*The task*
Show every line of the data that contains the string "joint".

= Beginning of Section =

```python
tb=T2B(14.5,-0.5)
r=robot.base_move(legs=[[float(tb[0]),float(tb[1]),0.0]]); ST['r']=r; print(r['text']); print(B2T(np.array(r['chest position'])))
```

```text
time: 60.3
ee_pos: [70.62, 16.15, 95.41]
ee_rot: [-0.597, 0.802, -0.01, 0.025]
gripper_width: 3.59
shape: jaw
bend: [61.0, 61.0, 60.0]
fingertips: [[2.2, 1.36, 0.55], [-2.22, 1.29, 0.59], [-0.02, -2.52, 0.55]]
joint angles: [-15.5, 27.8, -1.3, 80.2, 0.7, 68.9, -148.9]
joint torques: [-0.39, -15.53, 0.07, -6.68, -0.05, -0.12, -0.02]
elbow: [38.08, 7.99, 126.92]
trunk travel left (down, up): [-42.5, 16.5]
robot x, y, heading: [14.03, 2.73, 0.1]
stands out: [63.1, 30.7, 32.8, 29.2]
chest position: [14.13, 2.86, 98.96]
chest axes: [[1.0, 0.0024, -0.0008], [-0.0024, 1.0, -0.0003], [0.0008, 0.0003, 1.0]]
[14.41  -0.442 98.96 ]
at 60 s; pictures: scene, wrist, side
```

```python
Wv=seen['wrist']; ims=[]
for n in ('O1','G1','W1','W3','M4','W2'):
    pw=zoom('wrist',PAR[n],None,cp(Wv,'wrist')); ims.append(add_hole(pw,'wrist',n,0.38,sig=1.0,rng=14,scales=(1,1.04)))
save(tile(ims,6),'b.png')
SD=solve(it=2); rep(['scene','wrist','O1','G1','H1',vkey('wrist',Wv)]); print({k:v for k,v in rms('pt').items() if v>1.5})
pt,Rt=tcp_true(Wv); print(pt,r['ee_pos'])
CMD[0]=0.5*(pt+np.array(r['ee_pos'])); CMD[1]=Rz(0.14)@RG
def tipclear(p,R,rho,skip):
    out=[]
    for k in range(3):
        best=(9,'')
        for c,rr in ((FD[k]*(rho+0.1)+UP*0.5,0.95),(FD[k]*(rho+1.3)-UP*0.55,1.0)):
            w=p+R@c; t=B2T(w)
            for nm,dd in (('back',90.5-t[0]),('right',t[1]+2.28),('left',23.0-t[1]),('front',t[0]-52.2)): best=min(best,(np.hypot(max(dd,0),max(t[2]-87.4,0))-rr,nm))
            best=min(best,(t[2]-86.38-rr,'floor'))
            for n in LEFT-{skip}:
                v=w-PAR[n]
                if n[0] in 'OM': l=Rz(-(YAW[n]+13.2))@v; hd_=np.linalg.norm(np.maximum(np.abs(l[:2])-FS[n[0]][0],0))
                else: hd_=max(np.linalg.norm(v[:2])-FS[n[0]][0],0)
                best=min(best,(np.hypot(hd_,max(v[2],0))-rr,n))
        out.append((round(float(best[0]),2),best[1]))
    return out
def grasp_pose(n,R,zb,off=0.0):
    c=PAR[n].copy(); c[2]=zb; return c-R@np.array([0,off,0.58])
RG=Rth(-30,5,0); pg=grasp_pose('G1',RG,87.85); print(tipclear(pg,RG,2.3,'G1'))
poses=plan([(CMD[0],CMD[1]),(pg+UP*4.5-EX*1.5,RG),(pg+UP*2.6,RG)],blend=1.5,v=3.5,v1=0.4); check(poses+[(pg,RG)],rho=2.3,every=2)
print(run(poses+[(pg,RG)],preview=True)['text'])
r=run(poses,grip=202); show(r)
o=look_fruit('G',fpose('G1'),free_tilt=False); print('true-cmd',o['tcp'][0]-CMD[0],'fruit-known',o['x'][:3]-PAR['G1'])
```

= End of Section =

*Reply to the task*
joint angles: [-15.5, 27.8, -1.3, 80.2, 0.7, 68.9, -148.9]
joint torques: [-0.39, -15.53, 0.07, -6.68, -0.05, -0.12, -0.02]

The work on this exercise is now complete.